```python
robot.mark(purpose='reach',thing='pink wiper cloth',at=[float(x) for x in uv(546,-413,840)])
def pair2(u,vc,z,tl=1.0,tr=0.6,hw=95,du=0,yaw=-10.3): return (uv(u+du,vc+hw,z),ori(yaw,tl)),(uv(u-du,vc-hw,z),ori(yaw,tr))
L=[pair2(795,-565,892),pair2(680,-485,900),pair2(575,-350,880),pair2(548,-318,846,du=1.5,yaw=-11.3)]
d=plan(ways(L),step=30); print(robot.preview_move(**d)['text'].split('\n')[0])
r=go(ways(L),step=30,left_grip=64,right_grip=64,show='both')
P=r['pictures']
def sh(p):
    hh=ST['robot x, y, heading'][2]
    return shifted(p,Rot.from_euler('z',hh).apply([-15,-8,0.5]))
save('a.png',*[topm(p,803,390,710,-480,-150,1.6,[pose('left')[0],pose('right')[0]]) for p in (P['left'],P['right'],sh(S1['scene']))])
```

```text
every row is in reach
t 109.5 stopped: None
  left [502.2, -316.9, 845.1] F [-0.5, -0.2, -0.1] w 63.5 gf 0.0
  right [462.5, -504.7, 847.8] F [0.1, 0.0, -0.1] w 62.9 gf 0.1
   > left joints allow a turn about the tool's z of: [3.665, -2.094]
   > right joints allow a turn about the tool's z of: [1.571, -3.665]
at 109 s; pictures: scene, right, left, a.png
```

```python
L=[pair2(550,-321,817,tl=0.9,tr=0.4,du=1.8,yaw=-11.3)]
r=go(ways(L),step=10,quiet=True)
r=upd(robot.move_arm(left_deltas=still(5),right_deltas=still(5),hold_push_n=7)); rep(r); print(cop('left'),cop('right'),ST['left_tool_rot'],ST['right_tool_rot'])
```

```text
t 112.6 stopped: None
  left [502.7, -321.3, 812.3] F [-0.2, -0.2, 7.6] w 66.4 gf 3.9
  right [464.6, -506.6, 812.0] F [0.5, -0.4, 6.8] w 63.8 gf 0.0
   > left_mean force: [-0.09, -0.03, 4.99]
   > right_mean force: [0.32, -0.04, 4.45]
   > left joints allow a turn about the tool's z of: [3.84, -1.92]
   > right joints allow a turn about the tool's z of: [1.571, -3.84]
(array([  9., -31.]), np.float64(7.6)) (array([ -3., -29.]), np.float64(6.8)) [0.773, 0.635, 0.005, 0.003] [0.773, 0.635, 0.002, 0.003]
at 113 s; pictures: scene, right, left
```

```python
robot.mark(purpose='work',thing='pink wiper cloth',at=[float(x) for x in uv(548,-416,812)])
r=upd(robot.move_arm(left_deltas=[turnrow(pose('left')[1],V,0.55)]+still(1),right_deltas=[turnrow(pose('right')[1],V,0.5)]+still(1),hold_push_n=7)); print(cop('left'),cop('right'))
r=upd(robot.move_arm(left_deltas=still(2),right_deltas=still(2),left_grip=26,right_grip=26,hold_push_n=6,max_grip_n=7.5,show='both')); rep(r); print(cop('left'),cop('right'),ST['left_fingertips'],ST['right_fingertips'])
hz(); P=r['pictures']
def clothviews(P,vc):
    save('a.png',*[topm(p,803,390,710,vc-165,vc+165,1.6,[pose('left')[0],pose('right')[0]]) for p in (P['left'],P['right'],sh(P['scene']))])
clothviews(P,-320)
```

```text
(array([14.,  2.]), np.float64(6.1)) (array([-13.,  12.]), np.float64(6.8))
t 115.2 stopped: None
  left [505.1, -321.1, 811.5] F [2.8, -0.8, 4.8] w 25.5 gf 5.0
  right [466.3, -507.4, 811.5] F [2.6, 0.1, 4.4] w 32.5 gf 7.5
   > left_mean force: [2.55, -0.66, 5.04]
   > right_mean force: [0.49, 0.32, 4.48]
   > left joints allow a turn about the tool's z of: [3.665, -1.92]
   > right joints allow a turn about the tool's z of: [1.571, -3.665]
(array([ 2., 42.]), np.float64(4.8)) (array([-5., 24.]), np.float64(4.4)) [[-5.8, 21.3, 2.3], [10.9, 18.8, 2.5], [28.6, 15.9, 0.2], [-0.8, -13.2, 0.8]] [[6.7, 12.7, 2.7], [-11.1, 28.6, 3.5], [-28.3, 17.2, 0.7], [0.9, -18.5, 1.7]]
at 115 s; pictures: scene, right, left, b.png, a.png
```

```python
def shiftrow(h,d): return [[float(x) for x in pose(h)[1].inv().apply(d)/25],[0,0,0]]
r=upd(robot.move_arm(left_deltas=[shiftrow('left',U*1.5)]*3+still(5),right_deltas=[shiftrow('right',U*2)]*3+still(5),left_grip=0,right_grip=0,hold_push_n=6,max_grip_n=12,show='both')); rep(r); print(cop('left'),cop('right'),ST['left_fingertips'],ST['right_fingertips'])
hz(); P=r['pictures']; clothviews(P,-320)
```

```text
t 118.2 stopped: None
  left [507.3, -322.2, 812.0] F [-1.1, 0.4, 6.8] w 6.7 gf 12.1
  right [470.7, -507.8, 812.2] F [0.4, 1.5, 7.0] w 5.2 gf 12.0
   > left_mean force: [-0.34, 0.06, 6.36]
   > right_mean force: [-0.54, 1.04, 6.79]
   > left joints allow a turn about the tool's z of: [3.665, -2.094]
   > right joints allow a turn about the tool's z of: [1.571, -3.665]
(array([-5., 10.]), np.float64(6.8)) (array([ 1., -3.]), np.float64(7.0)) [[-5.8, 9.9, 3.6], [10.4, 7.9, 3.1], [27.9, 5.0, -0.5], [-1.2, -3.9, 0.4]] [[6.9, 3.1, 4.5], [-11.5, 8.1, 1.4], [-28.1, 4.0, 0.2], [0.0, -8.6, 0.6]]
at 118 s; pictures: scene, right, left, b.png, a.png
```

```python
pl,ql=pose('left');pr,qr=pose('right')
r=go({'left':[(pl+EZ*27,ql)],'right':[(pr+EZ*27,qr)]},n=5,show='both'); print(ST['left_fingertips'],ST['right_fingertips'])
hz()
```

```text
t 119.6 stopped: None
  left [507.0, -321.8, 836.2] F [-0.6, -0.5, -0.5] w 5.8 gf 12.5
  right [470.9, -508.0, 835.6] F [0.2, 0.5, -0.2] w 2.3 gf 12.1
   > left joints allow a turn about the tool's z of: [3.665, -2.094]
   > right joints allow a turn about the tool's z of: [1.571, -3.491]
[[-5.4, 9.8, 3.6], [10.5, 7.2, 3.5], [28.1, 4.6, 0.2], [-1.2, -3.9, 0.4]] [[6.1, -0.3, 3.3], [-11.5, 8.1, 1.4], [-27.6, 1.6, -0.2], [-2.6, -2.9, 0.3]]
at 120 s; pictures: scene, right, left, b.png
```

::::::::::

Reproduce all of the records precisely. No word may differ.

```python
robot.mark(purpose='reach',thing='pink wiper cloth',at=[float(x) for x in uv(546,-413,840)])
def pair2(u,vc,z,tl=1.0,tr=0.6,hw=95,du=0,yaw=-10.3): return (uv(u+du,vc+hw,z),ori(yaw,tl)),(uv(u-du,vc-hw,z),ori(yaw,tr))
L=[pair2(795,-565,892),pair2(680,-485,900),pair2(575,-350,880),pair2(548,-318,846,du=1.5,yaw=-11.3)]
d=plan(ways(L),step=30); print(robot.preview_move(**d)['text'].split('\n')[0])
r=go(ways(L),step=30,left_grip=64,right_grip=64,show='both')
P=r['pictures']
def sh(p):
    hh=ST['robot x, y, heading'][2]
    return shifted(p,Rot.from_euler('z',hh).apply([-15,-8,0.5]))
save('a.png',*[topm(p,803,390,710,-480,-150,1.6,[pose('left')[0],pose('right')[0]]) for p in (P['left'],P['right'],sh(S1['scene']))])
```

```text
every row is in reach
t 109.5 stopped: None
  left [502.2, -316.9, 845.1] F [-0.5, -0.2, -0.1] w 63.5 gf 0.0
  right [462.5, -504.7, 847.8] F [0.1, 0.0, -0.1] w 62.9 gf 0.1
   > left joints allow a turn about the tool's z of: [3.665, -2.094]
   > right joints allow a turn about the tool's z of: [1.571, -3.665]
at 109 s; pictures: scene, right, left, a.png
```

```python
L=[pair2(550,-321,817,tl=0.9,tr=0.4,du=1.8,yaw=-11.3)]
r=go(ways(L),step=10,quiet=True)
r=upd(robot.move_arm(left_deltas=still(5),right_deltas=still(5),hold_push_n=7)); rep(r); print(cop('left'),cop('right'),ST['left_tool_rot'],ST['right_tool_rot'])
```

```text
t 112.6 stopped: None
  left [502.7, -321.3, 812.3] F [-0.2, -0.2, 7.6] w 66.4 gf 3.9
  right [464.6, -506.6, 812.0] F [0.5, -0.4, 6.8] w 63.8 gf 0.0
   > left_mean force: [-0.09, -0.03, 4.99]
   > right_mean force: [0.32, -0.04, 4.45]
   > left joints allow a turn about the tool's z of: [3.84, -1.92]
   > right joints allow a turn about the tool's z of: [1.571, -3.84]
(array([  9., -31.]), np.float64(7.6)) (array([ -3., -29.]), np.float64(6.8)) [0.773, 0.635, 0.005, 0.003] [0.773, 0.635, 0.002, 0.003]
at 113 s; pictures: scene, right, left
```

```python
robot.mark(purpose='work',thing='pink wiper cloth',at=[float(x) for x in uv(548,-416,812)])
r=upd(robot.move_arm(left_deltas=[turnrow(pose('left')[1],V,0.55)]+still(1),right_deltas=[turnrow(pose('right')[1],V,0.5)]+still(1),hold_push_n=7)); print(cop('left'),cop('right'))
r=upd(robot.move_arm(left_deltas=still(2),right_deltas=still(2),left_grip=26,right_grip=26,hold_push_n=6,max_grip_n=7.5,show='both')); rep(r); print(cop('left'),cop('right'),ST['left_fingertips'],ST['right_fingertips'])
hz(); P=r['pictures']
def clothviews(P,vc):
    save('a.png',*[topm(p,803,390,710,vc-165,vc+165,1.6,[pose('left')[0],pose('right')[0]]) for p in (P['left'],P['right'],sh(P['scene']))])
clothviews(P,-320)
```

```text
(array([14.,  2.]), np.float64(6.1)) (array([-13.,  12.]), np.float64(6.8))
t 115.2 stopped: None
  left [505.1, -321.1, 811.5] F [2.8, -0.8, 4.8] w 25.5 gf 5.0
  right [466.3, -507.4, 811.5] F [2.6, 0.1, 4.4] w 32.5 gf 7.5
   > left_mean force: [2.55, -0.66, 5.04]
   > right_mean force: [0.49, 0.32, 4.48]
   > left joints allow a turn about the tool's z of: [3.665, -1.92]
   > right joints allow a turn about the tool's z of: [1.571, -3.665]
(array([ 2., 42.]), np.float64(4.8)) (array([-5., 24.]), np.float64(4.4)) [[-5.8, 21.3, 2.3], [10.9, 18.8, 2.5], [28.6, 15.9, 0.2], [-0.8, -13.2, 0.8]] [[6.7, 12.7, 2.7], [-11.1, 28.6, 3.5], [-28.3, 17.2, 0.7], [0.9, -18.5, 1.7]]
at 115 s; pictures: scene, right, left, b.png, a.png
```

```python
def shiftrow(h,d): return [[float(x) for x in pose(h)[1].inv().apply(d)/25],[0,0,0]]
r=upd(robot.move_arm(left_deltas=[shiftrow('left',U*1.5)]*3+still(5),right_deltas=[shiftrow('right',U*2)]*3+still(5),left_grip=0,right_grip=0,hold_push_n=6,max_grip_n=12,show='both')); rep(r); print(cop('left'),cop('right'),ST['left_fingertips'],ST['right_fingertips'])
hz(); P=r['pictures']; clothviews(P,-320)
```

```text
t 118.2 stopped: None
  left [507.3, -322.2, 812.0] F [-1.1, 0.4, 6.8] w 6.7 gf 12.1
  right [470.7, -507.8, 812.2] F [0.4, 1.5, 7.0] w 5.2 gf 12.0
   > left_mean force: [-0.34, 0.06, 6.36]
   > right_mean force: [-0.54, 1.04, 6.79]
   > left joints allow a turn about the tool's z of: [3.665, -2.094]
   > right joints allow a turn about the tool's z of: [1.571, -3.665]
(array([-5., 10.]), np.float64(6.8)) (array([ 1., -3.]), np.float64(7.0)) [[-5.8, 9.9, 3.6], [10.4, 7.9, 3.1], [27.9, 5.0, -0.5], [-1.2, -3.9, 0.4]] [[6.9, 3.1, 4.5], [-11.5, 8.1, 1.4], [-28.1, 4.0, 0.2], [0.0, -8.6, 0.6]]
at 118 s; pictures: scene, right, left, b.png, a.png
```

```python
pl,ql=pose('left');pr,qr=pose('right')
r=go({'left':[(pl+EZ*27,ql)],'right':[(pr+EZ*27,qr)]},n=5,show='both'); print(ST['left_fingertips'],ST['right_fingertips'])
hz()
```

```text
t 119.6 stopped: None
  left [507.0, -321.8, 836.2] F [-0.6, -0.5, -0.5] w 5.8 gf 12.5
  right [470.9, -508.0, 835.6] F [0.2, 0.5, -0.2] w 2.3 gf 12.1
   > left joints allow a turn about the tool's z of: [3.665, -2.094]
   > right joints allow a turn about the tool's z of: [1.571, -3.491]
[[-5.4, 9.8, 3.6], [10.5, 7.2, 3.5], [28.1, 4.6, 0.2], [-1.2, -3.9, 0.4]] [[6.1, -0.3, 3.3], [-11.5, 8.1, 1.4], [-27.6, 1.6, -0.2], [-2.6, -2.9, 0.3]]
at 120 s; pictures: scene, right, left, b.png
```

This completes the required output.